The Blueprint Already Exists 


Canada's housing challenge is often framed as a search for new ideas. But when it comes to housing in great neighbourhoods, we already know what works. We can see it in the neighbourhoods we love and visit. 


Hintonburg, Ottawa.
Hintonburg, Ottawa.

These communities demonstrate that low-rise multi-unit housing can support walkability, transit, local businesses, housing choice, and strong communities while remaining human-scaled and deeply desirable. 


The Glebe, Ottawa.
The Glebe, Ottawa.

They show us that housing choice, community, and growth are not competing objectives. They are complementary ones. 

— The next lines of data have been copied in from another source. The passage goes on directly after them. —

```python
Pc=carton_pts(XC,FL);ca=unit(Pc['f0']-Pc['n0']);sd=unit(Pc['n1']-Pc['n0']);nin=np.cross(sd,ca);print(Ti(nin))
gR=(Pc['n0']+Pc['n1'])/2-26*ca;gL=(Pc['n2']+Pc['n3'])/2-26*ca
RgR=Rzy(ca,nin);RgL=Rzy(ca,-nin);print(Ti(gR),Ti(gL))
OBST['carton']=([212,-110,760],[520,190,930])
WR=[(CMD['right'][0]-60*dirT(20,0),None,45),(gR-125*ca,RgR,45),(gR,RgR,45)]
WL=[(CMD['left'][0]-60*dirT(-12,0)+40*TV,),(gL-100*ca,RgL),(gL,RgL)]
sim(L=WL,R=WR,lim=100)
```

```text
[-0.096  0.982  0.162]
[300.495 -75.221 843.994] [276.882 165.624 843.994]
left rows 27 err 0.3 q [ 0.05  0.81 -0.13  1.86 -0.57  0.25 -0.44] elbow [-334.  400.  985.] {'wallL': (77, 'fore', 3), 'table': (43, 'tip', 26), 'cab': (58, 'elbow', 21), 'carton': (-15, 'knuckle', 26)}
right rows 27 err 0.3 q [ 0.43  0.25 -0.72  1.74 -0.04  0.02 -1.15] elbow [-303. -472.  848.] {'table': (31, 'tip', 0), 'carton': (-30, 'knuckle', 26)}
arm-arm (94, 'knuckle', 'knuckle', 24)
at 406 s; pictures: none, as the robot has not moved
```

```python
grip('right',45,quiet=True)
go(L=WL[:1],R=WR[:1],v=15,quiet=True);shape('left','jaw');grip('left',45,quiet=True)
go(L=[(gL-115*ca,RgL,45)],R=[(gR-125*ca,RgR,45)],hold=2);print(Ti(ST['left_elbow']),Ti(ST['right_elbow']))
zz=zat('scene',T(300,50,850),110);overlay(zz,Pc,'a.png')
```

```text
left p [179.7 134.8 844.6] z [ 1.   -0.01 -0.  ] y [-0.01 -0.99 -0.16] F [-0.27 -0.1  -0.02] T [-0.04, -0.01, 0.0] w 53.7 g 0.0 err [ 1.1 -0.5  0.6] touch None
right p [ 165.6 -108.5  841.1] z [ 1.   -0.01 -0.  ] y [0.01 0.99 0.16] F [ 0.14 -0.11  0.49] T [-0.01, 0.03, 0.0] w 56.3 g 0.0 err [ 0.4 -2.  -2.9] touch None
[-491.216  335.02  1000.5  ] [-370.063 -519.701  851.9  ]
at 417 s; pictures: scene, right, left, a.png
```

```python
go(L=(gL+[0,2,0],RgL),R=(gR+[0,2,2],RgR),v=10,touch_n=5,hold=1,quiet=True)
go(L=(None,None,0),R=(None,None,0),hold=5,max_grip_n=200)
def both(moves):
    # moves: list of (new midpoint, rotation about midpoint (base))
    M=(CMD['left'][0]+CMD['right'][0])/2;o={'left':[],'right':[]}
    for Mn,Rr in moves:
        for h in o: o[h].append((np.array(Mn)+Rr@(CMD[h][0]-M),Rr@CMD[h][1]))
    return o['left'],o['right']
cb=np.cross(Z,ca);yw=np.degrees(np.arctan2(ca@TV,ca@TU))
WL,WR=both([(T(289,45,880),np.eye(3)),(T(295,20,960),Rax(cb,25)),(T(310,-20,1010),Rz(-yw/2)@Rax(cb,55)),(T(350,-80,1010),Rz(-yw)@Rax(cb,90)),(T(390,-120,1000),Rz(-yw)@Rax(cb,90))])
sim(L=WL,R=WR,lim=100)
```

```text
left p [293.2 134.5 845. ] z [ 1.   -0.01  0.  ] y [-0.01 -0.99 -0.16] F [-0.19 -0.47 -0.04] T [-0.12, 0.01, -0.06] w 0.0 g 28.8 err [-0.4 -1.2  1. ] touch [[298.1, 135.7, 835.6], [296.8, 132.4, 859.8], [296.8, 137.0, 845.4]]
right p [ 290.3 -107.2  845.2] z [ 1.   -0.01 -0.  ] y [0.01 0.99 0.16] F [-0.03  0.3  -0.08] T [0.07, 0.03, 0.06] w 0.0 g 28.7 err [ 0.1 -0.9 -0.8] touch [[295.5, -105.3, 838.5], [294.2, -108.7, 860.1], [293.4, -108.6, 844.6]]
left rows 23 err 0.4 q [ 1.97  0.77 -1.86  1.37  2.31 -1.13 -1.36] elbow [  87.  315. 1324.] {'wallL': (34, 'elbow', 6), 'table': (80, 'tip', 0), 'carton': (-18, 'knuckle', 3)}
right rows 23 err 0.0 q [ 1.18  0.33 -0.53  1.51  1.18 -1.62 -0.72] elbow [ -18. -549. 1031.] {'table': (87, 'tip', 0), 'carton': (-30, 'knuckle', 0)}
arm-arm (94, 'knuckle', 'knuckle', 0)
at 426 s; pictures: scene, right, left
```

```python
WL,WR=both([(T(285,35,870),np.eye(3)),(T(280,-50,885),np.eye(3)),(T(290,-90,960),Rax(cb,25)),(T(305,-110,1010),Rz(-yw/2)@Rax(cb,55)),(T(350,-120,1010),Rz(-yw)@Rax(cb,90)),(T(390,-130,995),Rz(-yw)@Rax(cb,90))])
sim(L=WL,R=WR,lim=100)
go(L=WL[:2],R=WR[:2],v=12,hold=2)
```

The challenge facing Canada is not discovering a new model but shifting our less desirable and fiscally unsustainable neighbourhoods to become thriving communities. 

Multi-unit low-rise housing.
Multi-unit low-rise housing.

If we want more affordable housing, stronger communities, and more sustainable growth, we should stop treating our favourite neighbourhoods as exceptions. 


We should start treating them as the blueprint.


Less desirable neighbourhoods can intensify to match the densities and diversity of housing in our favourite neighbourhoods by allowing new multi-unit buildings. People often respond to this suggestion with great concern. 


Old Montreal, Quebec.
Old Montreal, Quebec.

After all, when Canadians imagine their ideal neighbourhood, they are often imagining a place that already exists. 


The goal is not to replicate the Glebe, the Plateau, or Saint John's block by block. The goal is to allow more neighbourhoods to evolve toward the qualities that make those places so desirable: walkability, housing choice, local amenities, strong communities, and a sense of belonging.